A year from now, here are five things from this week that I'd like to remember:

MONDAY 

I sit on Zoom with three friends, all of us hoping to connect after the slog of winter holidays and time away from ourselves. I look forward to our monthly calls—we are all four South Asian, all four book-makers, all four interested in bringing our identities to the forefront of an industry that, with all of its promise, still resists a bend towards change. 

One friend lives in Minneapolis. Her life is grocery deliveries and running escort for those too frightened to leave their homes; her life is organizing and comforting her community; her life is checking social media to see where it’s safe to go; her life is trying not to fall prey to the horrors of social media; her life is carrying her papers on her person, though she is a US citizen, though she knows her papers may not spare her. When you look eye to eye into a gun, it’s a roll of the dice. How generous or angry or sad is the gunman today?
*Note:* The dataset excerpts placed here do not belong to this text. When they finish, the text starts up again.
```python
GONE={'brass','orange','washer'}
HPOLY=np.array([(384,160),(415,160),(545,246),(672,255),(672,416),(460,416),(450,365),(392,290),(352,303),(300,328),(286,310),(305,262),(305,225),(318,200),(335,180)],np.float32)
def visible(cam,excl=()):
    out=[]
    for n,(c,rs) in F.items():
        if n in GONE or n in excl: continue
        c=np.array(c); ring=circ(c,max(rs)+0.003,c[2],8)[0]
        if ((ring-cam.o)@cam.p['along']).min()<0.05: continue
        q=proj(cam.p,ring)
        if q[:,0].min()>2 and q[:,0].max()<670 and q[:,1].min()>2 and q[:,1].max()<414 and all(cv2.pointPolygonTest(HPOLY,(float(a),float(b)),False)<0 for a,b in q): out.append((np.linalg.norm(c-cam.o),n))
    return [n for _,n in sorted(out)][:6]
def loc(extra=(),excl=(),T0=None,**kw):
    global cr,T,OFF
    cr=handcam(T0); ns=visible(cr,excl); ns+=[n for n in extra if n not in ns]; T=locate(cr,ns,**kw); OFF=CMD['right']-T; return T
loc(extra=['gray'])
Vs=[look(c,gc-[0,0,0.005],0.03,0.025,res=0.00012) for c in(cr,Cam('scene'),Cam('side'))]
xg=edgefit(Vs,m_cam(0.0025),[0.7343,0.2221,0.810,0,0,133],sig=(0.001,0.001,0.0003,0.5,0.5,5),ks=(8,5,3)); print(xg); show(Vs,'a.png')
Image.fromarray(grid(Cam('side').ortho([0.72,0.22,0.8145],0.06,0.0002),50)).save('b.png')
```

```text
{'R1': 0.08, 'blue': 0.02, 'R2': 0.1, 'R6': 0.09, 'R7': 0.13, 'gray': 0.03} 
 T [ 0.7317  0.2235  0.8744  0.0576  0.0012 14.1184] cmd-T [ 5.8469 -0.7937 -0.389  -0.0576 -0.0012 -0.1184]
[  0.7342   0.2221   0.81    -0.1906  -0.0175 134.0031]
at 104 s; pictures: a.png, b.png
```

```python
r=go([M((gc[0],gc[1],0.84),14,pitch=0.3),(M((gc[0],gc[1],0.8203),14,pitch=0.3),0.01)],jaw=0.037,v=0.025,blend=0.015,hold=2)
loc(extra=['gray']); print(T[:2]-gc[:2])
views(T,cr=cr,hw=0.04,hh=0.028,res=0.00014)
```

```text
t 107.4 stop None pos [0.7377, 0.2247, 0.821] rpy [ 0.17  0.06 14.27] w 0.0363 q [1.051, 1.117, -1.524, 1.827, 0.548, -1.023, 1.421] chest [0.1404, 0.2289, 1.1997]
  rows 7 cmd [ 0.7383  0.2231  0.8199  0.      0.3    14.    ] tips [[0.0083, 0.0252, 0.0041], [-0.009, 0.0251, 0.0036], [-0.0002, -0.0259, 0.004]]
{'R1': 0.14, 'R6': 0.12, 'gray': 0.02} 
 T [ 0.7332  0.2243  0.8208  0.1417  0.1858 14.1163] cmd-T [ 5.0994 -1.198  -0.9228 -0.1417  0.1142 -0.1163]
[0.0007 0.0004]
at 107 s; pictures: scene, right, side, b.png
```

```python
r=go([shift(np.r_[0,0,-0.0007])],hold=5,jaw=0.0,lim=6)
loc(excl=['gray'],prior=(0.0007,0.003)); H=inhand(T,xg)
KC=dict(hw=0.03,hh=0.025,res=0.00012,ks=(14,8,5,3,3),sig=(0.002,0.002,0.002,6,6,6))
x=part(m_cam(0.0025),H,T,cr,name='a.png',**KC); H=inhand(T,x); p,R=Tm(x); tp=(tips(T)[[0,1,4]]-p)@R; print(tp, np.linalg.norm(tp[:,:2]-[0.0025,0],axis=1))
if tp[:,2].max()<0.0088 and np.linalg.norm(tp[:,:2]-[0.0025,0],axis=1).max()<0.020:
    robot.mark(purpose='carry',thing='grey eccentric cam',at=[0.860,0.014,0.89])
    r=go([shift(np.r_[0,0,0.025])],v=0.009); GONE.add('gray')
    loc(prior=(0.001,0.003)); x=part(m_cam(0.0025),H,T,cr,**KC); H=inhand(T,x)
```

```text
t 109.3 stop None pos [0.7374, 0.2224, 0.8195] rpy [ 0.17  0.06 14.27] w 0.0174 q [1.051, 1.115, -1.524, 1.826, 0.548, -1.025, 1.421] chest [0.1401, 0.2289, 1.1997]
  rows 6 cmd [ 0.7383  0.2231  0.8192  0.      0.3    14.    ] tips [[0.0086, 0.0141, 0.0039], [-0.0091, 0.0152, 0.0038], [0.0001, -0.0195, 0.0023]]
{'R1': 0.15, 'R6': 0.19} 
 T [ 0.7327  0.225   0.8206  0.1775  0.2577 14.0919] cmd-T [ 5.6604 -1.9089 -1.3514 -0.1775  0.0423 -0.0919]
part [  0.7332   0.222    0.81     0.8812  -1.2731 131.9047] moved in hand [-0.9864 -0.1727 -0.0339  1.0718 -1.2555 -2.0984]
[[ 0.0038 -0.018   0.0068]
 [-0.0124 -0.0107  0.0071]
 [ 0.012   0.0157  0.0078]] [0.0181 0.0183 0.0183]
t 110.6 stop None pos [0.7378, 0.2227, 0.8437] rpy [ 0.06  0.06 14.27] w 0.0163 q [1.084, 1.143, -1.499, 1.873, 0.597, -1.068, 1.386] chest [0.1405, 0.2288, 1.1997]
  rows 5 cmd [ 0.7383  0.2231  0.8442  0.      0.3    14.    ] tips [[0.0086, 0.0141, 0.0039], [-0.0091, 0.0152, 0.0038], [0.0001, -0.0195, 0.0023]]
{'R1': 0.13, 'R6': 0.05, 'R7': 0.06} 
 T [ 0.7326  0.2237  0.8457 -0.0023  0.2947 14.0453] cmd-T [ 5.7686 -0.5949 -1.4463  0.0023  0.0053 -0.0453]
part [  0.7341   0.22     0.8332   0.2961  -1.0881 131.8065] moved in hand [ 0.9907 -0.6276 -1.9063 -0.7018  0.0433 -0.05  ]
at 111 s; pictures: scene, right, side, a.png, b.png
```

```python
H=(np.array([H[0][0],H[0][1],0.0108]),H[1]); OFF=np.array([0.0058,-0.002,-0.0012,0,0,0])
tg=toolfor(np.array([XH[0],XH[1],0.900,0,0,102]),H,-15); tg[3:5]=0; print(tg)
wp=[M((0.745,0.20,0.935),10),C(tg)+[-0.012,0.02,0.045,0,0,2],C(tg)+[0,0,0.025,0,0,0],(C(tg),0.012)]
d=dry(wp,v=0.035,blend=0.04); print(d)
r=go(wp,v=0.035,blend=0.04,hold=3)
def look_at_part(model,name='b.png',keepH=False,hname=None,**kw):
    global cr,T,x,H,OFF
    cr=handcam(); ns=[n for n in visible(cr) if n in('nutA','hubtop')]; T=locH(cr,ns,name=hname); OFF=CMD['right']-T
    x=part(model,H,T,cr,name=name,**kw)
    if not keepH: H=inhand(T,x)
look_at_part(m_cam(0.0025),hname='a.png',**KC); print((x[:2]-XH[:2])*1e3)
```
Another friend lost a parent swiftly, unexpectedly, during a personal season reserved for joy. Our hearts explode with the conflict of emotion. Our faces contort with grief while we listen to her story. I feel tiny muscles in my face move involuntarily. For hours, we listen. We speak sparingly, holding space for each other to exist in this liminal space between the reality of our lives and the memory this call will soon be. The tears fall rapidly. 

I cry for two days after. I am not unfamiliar with death. It is not hidden in our culture: We hold the bodies close, we help the spirit go on. Still, the sadness I feel seems to double in size. The anger burns me up inside. I call my parents and ask them to explain Hindu death rituals to me, why the dead are cared for more lovingly than those who are still alive. I can’t stop thinking about violence—in life, and death, and then again while we escort the dead to the afterlife. Why I am so shaken? For a few days, I interrogate myself for my weakness. Why am I so affected by another person’s pain? Why can’t I let it go? How will I ever handle this grief when it is my own?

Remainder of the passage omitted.